Apelidos e piadas às custas da aparência de crianças acima do peso podem até parecer meras brincadeiras, porém trazem consequências de longo prazo. É o que indicam pesquisas que associam bullying e obesidade, apontando que ser o alvo de zombarias leva a maior reclusão, culpa, depressão e transtornos alimentares.
“É assim que nascem os traumas”, pontua sem meias-palavras o hipnoterapeuta e neurolinguista Thiago de Castro. Ele trabalha há mais de 13 anos ajudando pessoas a se livrarem do excesso de peso, e a ciência comprova sua análise.
Este é o caso de uma comparação aprofundada de 35 estudos publicada na revista Obesity, que acompanhou mais de 160 mil adolescentes no total. A conclusão foi de que sofrer bullying está associado ao aumento do Índice de Massa Corporal (IMC) e à obesidade na adolescência. O efeito foi ainda mais forte em meninas do que em meninos.
Consequências para a vida toda
O bullying por conta da obesidade ou do sobrepeso na infância deixa cicatrizes que vão muito além da fase escolar. As ofensas, apelidos pejorativos e a exclusão social vivenciadas por crianças nessa situação podem ter consequências graves na vida adulta, impactando diretamente a relação com a comida, o corpo e a autoestima.

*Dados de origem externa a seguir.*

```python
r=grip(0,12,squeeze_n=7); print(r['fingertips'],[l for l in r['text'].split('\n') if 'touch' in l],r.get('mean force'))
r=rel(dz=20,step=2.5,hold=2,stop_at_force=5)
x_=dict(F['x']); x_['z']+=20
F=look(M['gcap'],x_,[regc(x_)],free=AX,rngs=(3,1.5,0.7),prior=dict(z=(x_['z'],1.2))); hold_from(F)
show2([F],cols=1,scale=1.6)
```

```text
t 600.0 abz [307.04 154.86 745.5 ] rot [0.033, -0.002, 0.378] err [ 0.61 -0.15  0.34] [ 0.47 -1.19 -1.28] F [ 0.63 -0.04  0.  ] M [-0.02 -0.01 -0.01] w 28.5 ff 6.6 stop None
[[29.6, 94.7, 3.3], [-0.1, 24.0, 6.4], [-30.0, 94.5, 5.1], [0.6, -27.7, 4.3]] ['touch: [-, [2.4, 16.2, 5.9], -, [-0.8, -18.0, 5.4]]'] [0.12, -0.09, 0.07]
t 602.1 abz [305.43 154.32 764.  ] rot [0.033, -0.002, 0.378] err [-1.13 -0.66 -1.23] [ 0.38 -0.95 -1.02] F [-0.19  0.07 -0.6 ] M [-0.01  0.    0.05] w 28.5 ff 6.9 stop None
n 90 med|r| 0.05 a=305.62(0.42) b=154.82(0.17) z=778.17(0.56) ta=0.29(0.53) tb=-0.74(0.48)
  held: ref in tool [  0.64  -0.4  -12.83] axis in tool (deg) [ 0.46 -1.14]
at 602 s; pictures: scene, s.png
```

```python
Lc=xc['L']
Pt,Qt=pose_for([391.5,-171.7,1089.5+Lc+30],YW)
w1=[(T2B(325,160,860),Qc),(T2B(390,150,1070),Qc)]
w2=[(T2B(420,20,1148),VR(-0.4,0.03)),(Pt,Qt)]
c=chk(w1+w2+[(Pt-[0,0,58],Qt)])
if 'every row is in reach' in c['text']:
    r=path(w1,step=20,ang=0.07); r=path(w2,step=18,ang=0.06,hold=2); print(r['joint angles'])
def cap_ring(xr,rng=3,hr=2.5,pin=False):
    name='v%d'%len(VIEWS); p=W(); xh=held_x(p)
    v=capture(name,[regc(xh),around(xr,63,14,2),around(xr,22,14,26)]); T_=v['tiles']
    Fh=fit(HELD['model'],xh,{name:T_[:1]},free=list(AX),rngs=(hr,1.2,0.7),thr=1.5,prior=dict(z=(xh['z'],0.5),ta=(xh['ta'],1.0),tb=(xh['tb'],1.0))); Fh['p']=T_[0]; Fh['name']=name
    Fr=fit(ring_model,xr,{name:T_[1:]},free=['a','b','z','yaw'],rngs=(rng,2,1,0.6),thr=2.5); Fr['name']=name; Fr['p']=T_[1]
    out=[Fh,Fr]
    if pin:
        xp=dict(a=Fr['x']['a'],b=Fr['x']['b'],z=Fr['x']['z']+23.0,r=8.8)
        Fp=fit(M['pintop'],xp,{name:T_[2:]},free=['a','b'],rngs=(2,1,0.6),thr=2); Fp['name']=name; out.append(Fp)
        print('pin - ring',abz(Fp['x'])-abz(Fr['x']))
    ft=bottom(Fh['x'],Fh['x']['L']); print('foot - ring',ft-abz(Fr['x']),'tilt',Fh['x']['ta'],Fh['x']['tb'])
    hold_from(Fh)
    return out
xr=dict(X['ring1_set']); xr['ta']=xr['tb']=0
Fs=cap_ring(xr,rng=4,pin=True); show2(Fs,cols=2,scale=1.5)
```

As provocações por conta do peso abrem portas para o desenvolvimento de depressão e ansiedade. A sensação de inadequação e vergonha, intensificadas pelas ofensas e pela exclusão social, podem levar a um quadro depressivo, com sintomas como tristeza profunda, desânimo, perda de interesse em atividades prazerosas e até mesmo pensamentos suicidas. A ansiedade, por sua vez, pode se manifestar através de crises de pânico, sudorese excessiva, insônia e dificuldade de concentração.
A relação com a comida também se torna complexa e problemática. A culpa e a vergonha associadas ao peso podem levar ao desenvolvimento de comportamentos alimentares disfuncionais, como compulsão alimentar. Eles, sua vez, contribuem para o aumento do peso e intensificam o ciclo de sofrimento.
Da ciência para a vida real
Thiago de Castro usa sua própria história para exemplificar os efeitos danosos dessas experiências ainda na infância. “Quando eu era criança, estava 15 quilos acima do peso. Eu já achava que estava muito gordo. Nessa época, recebi vários apelidos, como ‘gordinho’, ‘Seu Barriga’, ‘pançudo’, ‘bolo de gordura’. Eles ficaram na minha mente por muito tempo. Na época, não existia a nomenclatura bullying, era apenas uma ‘brincadeirinha’ dos colegas. Mas essa brincadeira gerou vários traumas”, ele relata.
Sua experiência foi exatamente aquela apontada pelos estudos. Engordou ainda mais, chegando aos 155 quilos e acumulando questões de saúde, como gastrite, esofagite, refluxo e depressão. Apenas após 27 anos convivendo com a obesidade foi que Thiago conseguiu quebrar esse ciclo. “Não foi um processo fácil. Muito pelo contrário, foi um longo processo até conseguir limpar todos os traumas da infância”, pontua.
Saídas possíveis
É importante ressaltar que alguns fatores aumentam o risco de uma criança sofrer bullying por obesidade, como histórico familiar de obesidade, baixa autoestima e falta de apoio social. No entanto, a prevenção é possível e deve ser um esforço conjunto da família, da escola e da sociedade. A promoção de hábitos alimentares saudáveis, a prática regular de exercícios físicos e o diálogo aberto sobre a importância da diversidade corporal são medidas essenciais para criar um ambiente mais acolhedor e inclusivo para todas as crianças.
Desta forma, torna-se responsabilidade de toda a sociedade combater o bullying de qualquer espécie e conscientizar de forma generalizada sobre a obesidade. Embora seja uma doença crônica que pode e deve ser tratada, ela não define pessoas. Reduzir seres humanos às suas aparências físicas é, portanto, desumanizá-los.
“Sei o quanto as palavras podem ser danosas. Esses traumas podem nos acompanhar durante toda a vida. Não brinque com as palavras de uma pessoa que está acima do peso, pois só ela sabe o que passa, sente e o que isso representa para ela. Não podemos também romantizar a obesidade. Obesidade é uma doença crônica, mas tem tratamento. Se a pessoa realmente quer mudar, ela precisa mudar a mentalidade para emagrecer. Essa mudança começa com amor, acolhimento e carinho”, completa o especialista.